移住はもちろん、国内外を旅するのが大好きな我々だからこそ、「受け入れる/受け入れられる」という両面から西陣について書きたいと思います。
アムステルダムの駅前。たくさんの自転車が行き交う様子は、京都を思い出す
私は昔から海外旅行が大好きです。好きな理由の1つが、自分が外国人として、「受け入れられる側」になれること。
普段、日本で暮らしていると、海外から来た観光客を「受け入れる」立場です。西陣エリアにも、素敵な寺社や町家、西陣織の会社などが点在しており、スーツケースをガラガラと引いて歩く海外の方々を見かけます。「わざわざ遠い国から来てくれてうれしいな」「京都や西陣の文化を楽しんでくれると良いな」と強く思います。
しかし、受け入れる側の立場は、良いことばかりではありません。
例えば、混んでいる道の途中で地図を見るために急に立ち止まる方、両手に大きなスーツケースを抱えて混雑した場所を通る方、駅の改札機を長時間占領している方など。
どうしても「周りの迷惑になるよな……」と思う反面、この感覚こそ、ずっと「受け入れる側」だから溜まってしまうものかもしれない、とも思いました。
ドイツから特急電車でアムステルダムに到着
例えば今回訪れたアムステルダムもそうですが、電車やバスの切符を買うだけでも一苦労です。どの鉄道会社なのか、どの券売機から買えば良いのか、切符の種類はどれなのか、どのように乗り換えれば良いのかなど、わからないことばかり。

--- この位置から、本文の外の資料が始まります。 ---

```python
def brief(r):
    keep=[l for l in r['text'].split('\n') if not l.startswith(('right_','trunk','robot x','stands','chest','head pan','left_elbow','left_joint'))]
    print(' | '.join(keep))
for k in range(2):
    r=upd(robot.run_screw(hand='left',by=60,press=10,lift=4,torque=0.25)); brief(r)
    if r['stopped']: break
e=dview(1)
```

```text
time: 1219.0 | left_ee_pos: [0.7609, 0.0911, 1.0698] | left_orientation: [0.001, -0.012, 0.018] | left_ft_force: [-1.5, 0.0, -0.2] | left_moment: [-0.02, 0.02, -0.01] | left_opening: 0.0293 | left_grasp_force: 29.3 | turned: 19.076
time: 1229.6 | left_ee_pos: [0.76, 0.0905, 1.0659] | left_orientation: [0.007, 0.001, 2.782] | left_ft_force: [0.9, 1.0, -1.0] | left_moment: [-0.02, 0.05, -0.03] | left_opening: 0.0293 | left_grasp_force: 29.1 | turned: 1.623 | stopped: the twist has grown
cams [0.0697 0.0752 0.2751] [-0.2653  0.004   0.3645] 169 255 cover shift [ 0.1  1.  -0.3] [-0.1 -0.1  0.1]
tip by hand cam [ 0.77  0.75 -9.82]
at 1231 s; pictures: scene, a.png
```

日本では何ら問題なく行っている「電車に乗るための切符を買う」という行為も、一気にハードルが上がります。
このような苦労を味わってから西陣エリアに帰ってくると、今まで当たり前だったことの多くが、海外から来た方には難しいことに気付きます。特に西陣は電車の駅から遠く、バスを使わないとなかなか来られない場所。特に、京都のバスは路線図が複雑で、海外の方にとっては迷うことも多いかもしれません。
このように自分が「受け入れる側」と「受け入れられる側」で感じる気持ちは、両方とも西陣に移住してきても変わりません。
「観光地」よりも「現地の暮らし」に惹かれる
海外で過ごすなかで、あらためて西陣を思い出すと、有名観光地とは少し違う立ち位置であるところが良いなぁと感じます。その大きな理由は、西陣を歩くと感じられるリアルなローカル感です。
アムステルダムの街中を散策すると、世界各国からの観光客で溢れており、有名観光地らしくにぎわっています。日本にはない様式の建物や、街中に溢れるチューリップ、運河など、どこを歩いても新鮮で楽しいです。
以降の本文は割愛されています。